Позиция Р. В. Захарова, которую в той или иной степени разделяло лояльное к режиму большинство советских балетмейстеров, позволяет характеризовать ее как позицию «интеллектуала» в версии Б. Гизена, изложенной в конце первой части книги. «Интеллектуалы» представляют собой дискурсивное сообщество, воспринимающее себя в качестве носителей, хранителей и глашатаев «священного» знания о перспективах развития общества, лежащего, как правило, за пределами их профессиональной компетенции[693]. Общественная ангажированность ведущих советских хореографов типологически сближала их с европейскими, прежде всего немецкими, интеллектуалами и вместе с тем, как читатель узнает чуть ниже, отдаляла их от центральноевропейского аналога.

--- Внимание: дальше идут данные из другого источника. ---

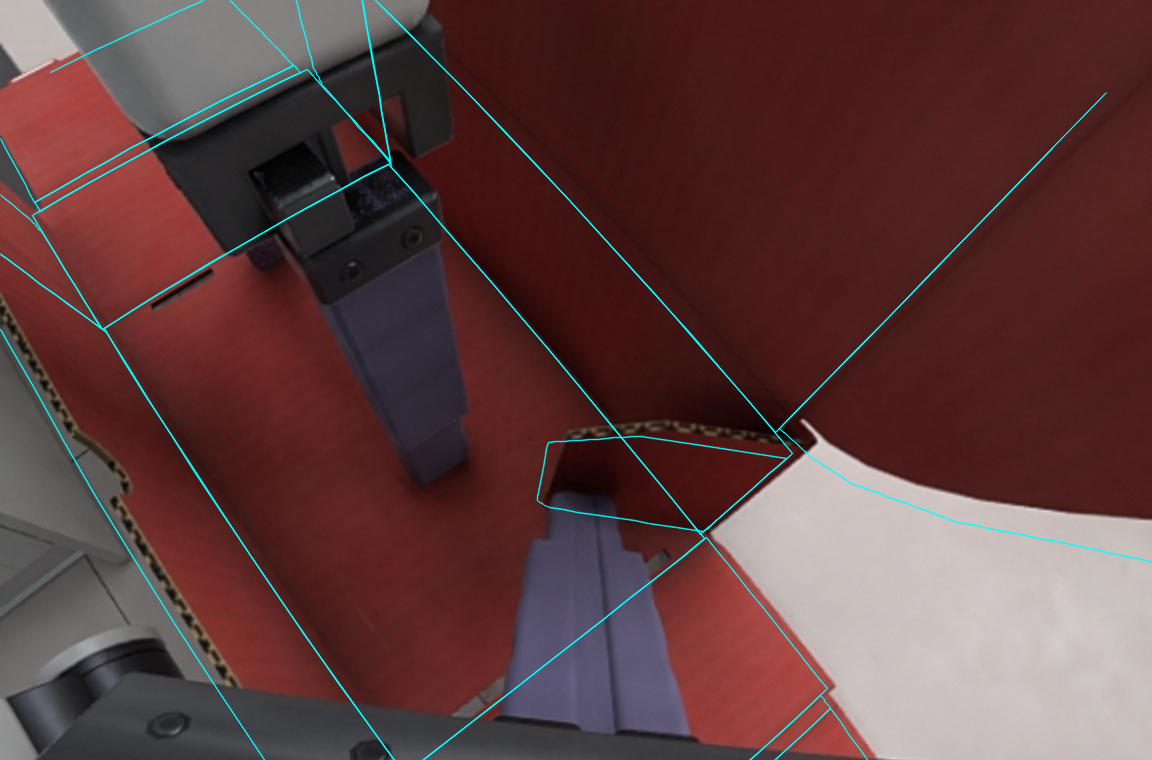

Ведущие советские балетмейстеры действительно видели себя носителями высокой культурной миссии. Не случайно Р. В. Захаров, как мы видели выше, сравнивал творчество балетмейстера с неустанной и кропотливой работой создателя русского литературного языка, ссылаясь на бесчисленные правки в черновиках А. С. Пушкина. И. А. Моисеев ставил свои задачи вровень с задачами А. С. Пушкина и изобретателя русской национальной музыки М. И. Глинки, а Т. А. Устинова подчеркивала свое нежелание оставаться в стороне от великих достижений СССР, создавая хореографическую композицию, навеянную первым полетом (советского) человека в космос.

Убежденность в прометеевских масштабах задач, возложенных на них историей, сближала ведущих советских хореографов не только с европейскими интеллектуалами, но и с советскими коммунистами. Они говорили на одном языке, они были понятны и нужны друг другу. Да, конечно, балетмейстеры помогали советскому режиму создавать «культурный» язык тела «нового человека».

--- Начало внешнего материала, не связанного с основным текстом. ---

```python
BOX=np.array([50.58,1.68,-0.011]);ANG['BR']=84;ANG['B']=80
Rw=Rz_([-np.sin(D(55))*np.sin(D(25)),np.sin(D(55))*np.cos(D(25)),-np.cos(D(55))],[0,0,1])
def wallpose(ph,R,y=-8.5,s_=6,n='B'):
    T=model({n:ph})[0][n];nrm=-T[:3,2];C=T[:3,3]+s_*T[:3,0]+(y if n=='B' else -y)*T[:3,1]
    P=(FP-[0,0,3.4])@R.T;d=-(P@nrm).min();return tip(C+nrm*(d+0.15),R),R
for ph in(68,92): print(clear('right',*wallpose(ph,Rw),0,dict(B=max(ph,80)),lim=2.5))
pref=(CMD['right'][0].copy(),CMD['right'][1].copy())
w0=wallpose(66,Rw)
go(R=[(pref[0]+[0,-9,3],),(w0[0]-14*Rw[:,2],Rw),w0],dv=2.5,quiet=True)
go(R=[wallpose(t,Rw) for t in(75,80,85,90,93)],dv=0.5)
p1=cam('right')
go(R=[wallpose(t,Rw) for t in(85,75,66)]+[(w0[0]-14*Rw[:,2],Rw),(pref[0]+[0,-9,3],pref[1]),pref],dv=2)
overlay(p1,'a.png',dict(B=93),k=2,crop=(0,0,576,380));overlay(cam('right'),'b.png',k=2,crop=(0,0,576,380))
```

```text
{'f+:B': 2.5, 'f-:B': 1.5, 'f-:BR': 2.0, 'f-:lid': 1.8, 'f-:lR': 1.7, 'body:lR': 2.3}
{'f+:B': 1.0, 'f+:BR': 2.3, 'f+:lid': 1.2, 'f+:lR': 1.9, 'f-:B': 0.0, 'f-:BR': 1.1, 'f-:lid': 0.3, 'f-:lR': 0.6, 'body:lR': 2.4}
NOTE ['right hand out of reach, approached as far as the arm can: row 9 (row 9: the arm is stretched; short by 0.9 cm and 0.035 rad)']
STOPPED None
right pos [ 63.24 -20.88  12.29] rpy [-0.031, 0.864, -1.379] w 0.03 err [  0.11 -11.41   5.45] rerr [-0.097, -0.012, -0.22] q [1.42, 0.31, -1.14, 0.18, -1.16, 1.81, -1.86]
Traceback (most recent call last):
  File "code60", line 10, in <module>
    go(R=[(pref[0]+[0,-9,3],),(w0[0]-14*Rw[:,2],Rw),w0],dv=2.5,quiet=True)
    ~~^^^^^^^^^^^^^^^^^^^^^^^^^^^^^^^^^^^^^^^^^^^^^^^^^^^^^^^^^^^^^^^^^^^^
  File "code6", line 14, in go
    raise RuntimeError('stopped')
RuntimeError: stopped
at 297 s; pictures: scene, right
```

Однако было в общественном пафосе советских служителей Терпсихоры нечто принципиально отличавшее их от европейских конструкторов групповой идентичности. Европейские интеллектуалы держали дистанцию от власти и народа, тем самым поддерживая собственную автономность в качестве относительно самостоятельной общественной силы[694]. Советские же балетмейстеры, принадлежа к терпимой наверху и нелюбимой внизу, а потому социально беспочвенной и беззащитной «интеллигенции», в публичных выступлениях бросались в объятия и тех и других, без меры славя «мудрость партии» и призывая «учиться у народа».

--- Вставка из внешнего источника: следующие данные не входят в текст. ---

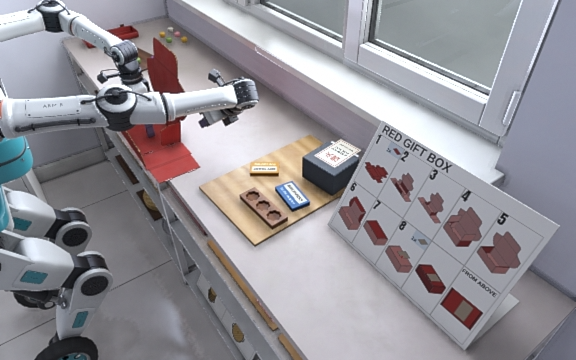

Служение партии и народу на танцевальных подмостках имело несколько ипостасей. Хореографы изобретали словесные формулы, идеологически обосновывающие революционность, прогрессивность, идейность и чистоту советского балетного, фольклорного и самодеятельного искусства: классического, народного, бытового, характерного танца. В идеологическом рвении они иногда оказывались «святее папы римского», например разоблачая буржуазную сущность современных западных танцев с яростью, по интенсивности превосходившей вспышки раздражения Н. С. Хрущева.

В постановочной деятельности балетмейстеры пытались воплотить в жизнь «социалистический реализм». Практика драмбалетов в профессиональном театре была нацелена на реализацию этой задачи с 1930-х как минимум до 1960-х годов, сюиты на современные темы в профессиональных и самодеятельных танцевальных ансамблях — и того дольше. Плоды этой деятельности, однако, морально износились значительно раньше, чем это осознали их творцы. У зрителей, основную часть которых в послевоенном СССР уже невозможно было квалифицировать как «темную» и «некультурную», устаревшая соцреалистическая хореографическая продукция способна была вызвать нежелательный эффект. «То, что оправдывалось когда-то незрелостью искусства, — писал Ю. И. Слонимский, — становится по мере его зрелости все более уродливым, смехотворным»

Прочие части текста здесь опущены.